OpenDRIVE 1.6.1 contains elements that were introduced in version 1.5 but are not compatible with version 1.4. To ensure compatibility with versions 1.4 and 1.5, these elements are technically defined as optional in the XML schema of version 1.6.1. They are marked as "Optional for backwards compatibility" in the annotations of the UML model.

During the development of OpenDRIVE 1.6.0 and OpenDRIVE 1.6.1 errors where found in the xsd schemas of version 1.4 and 1.5 with respect to the documentation of these versions. Therefore, backward compatiblity is ensured to the documentation of version 1.4 and 1.5.

3.3. References to other standards

XML 1.0 Schema [4]
UML 2.5.1 Standard[10]
ISO 3166-2 for country codes [8]
ISO 8855 for right handed coordinate systems
ISO 8601 for time / date [7]
Georeferencing (ISO DIN 19111)
ASAM OpenCRG [3]

4. General Architecture

4.1. File Structure

OpenDRIVE data is stored in XML files with the extension .xodr. Compressed OpenDRIVE files have the extension ".xodrz" (compression format: gzip).

The OpenDRIVE file structure conforms to XML rules; the associated schema file is referenced in the XML. The schema file for the OpenDRIVE® format can be retrieved from https://www.asam.net/standards/detail/opendrive/

Elements are organized in levels. Elements with a level that is greater than zero (0) are children of the preceding level. Elements with a level of one (1) are called primary elements.

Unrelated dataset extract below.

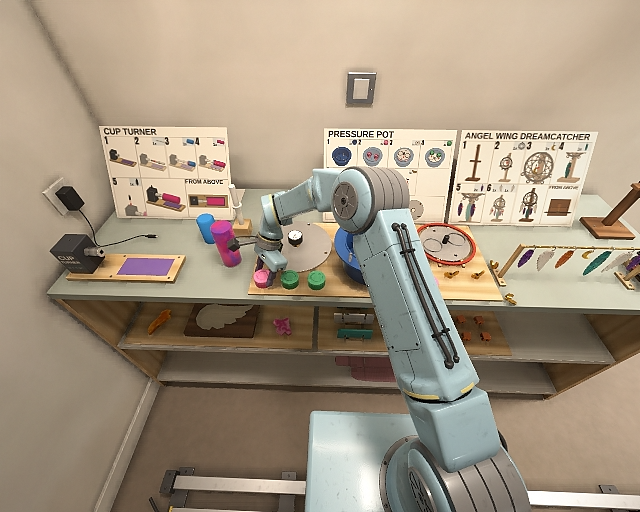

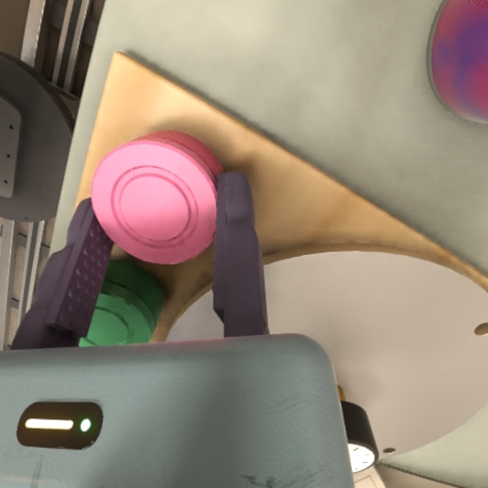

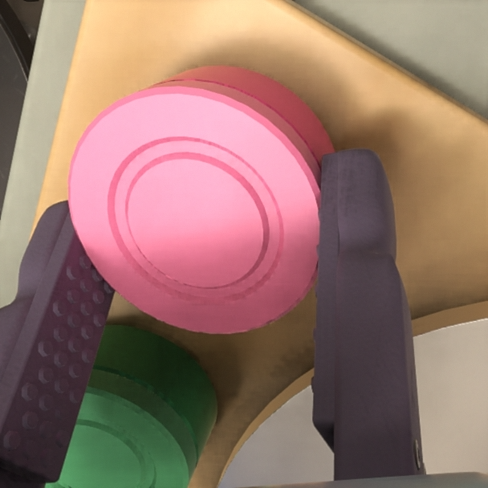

Each element can be extended with user-defined data. This data is stored in so-called user data elements.

All floating-point numbers used in OpenDRIVE are IEEE 754 double precision floating-point numbers. In order to ensure accurate representation of floating-point numbers in the XML representation, implementations SHOULD use a known correct accuracy preserving minimal floating-point printing algorithm (e.g. [11], [12]), or ensure that 17 significand decimal digits are always produced (e.g. using the "%.17g" ISO C printf modifier). Importing implementations should use a known correct accuracy preserving floating-point reading algorithm (e.g. [13]).

4.2. Combining Files

Multiple files can be combined with an <include> element at the appropriate locations. Upon parsing this element, OpenDRIVE readers shall immediately start reading the file specified as attribute of the element. It is the user’s responsibility to make sure that contents read from an include file are consistent with the context from which the inclusion starts.

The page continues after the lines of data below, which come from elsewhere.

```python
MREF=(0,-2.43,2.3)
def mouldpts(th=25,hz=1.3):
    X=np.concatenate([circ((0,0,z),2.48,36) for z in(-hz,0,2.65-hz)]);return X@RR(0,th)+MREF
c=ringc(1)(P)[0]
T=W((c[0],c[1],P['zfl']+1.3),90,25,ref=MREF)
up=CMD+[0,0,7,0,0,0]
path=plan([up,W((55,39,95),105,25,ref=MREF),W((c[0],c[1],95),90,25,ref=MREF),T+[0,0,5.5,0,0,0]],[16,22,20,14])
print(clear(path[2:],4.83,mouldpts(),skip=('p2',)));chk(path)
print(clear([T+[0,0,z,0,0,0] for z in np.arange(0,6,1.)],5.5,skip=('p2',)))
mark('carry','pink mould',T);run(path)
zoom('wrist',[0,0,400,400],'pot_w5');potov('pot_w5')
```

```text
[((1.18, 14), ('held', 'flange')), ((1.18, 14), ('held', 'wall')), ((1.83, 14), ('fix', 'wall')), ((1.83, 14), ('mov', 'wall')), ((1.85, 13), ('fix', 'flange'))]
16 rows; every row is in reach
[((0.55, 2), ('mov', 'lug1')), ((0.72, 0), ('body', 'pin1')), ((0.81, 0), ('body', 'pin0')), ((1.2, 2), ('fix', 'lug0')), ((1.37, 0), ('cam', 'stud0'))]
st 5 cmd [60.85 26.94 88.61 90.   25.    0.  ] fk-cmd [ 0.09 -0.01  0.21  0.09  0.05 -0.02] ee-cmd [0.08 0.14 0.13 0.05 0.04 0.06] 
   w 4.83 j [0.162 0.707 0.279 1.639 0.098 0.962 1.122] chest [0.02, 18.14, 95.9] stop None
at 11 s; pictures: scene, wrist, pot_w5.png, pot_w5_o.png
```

The parent element under which the <include> element occurs must be present in both, the parent file and the included file.

Example:

Original File

<planView>
    <include file="planview.xml"/>
</planView>

Included File

<planView>
    <geometry x="-0.014" y="-0.055" hdg="2.88" length="95.89" s="0.0">
        <arc curvature="-0.000490572"/>
    </geometry>
    <geometry x="-92.10" y="26.64" hdg="2.84" length="46.65" s="95.89">
        <spiral curvStart="-0.000490572" curvEnd="-0.004661241"/>
    </geometry>
</planView>

4.3. Attributes used in the file

All attributes that can be used in an OpenDRIVE file are fully annotated in the UML[10] model:

If units are applicable to an attribute, these are stated according to chapter 2.3.2. Units.
Type: Describes the data type of an attribute. It can be either a primitive data type, for example, string, double, float, or a complex data type that refers to an object described within this specification.
Value: Value determines the value range of the given attribute relative to the specified type

4.3.1. Enclosing element

The overall enclosing element of the file is:

Table 4. Attributes of the OpenDRIVE element
Delimiters	`<OpenDRIVE>…</OpenDRIVE>`
Parent	none
Instances	1
Attributes	`xmlns`="http://www.opendrive.org"

4.3.2. Header

The <header> element is the very first element within the <OpenDRIVE> element.

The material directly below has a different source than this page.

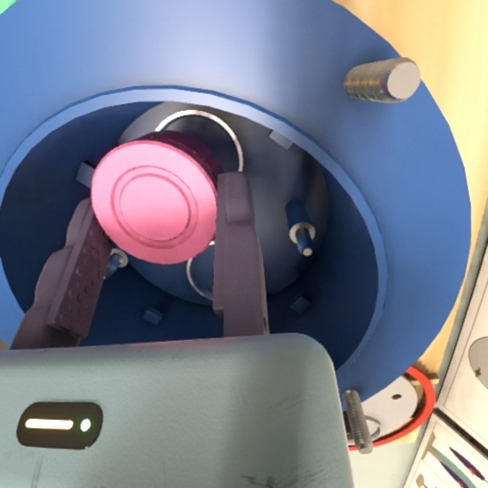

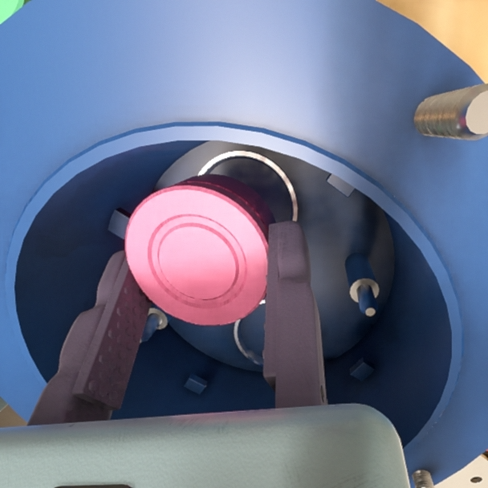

Table 5. Attributes of the header element
Delimiters		`<header>…</header>`
Parent		`<OpenDRIVE>`
Instances		1
Attributes
Name	Type	Unit	Value	Description
`revMajor`	ushort	-	1	Major revision number of OpenDRIVE format
`revMinor`	ushort	-	6	Minor revision number of OpenDRIVE format; 6 for OpenDrive 1.6.1
`name`	string	-	-	Database name
`version`	string	-	-	Version of this road network
`date`	string	-	-	Time/date of database creation according to ISO 8601 (preference: YYYY-MM-DDThh:mm:ss)
`north`	double	m	-	Maximum inertial y value
`south`	double	m	-	Minimum inertial y value
`east`	double	m	-	Maximum inertial x value
`west`	double	m	-	Minimum inertial x value
`vendor`	string	-	-	Vendor name

4.4. General rules and assumptions

4.4.1. Traffic direction

Unless stated otherwise, all examples, figures, and descriptions in this specification assume right-hand traffic.

5. Additional Data

OpenDRIVE offers the possibility to include external data. The processing of this data depends on the application.

Additional data may be placed at any position in OpenDRIVE.

5.1. User Data

Ancillary data should be described near the element it refers to. Ancillary data contains data that are not yet described in OpenDRIVE, or data that is needed by an application for a specific reason. Examples are different road textures.

In OpenDRIVE, ancillary data is represented by <userData> elements. They may be stored at any element in OpenDRIVE.

Figure 4. UML model OpenDRIVE Core

5.2. Including Data

OpenDRIVE allows including external files into the OpenDRIVE file. The processing of the files depends on the application.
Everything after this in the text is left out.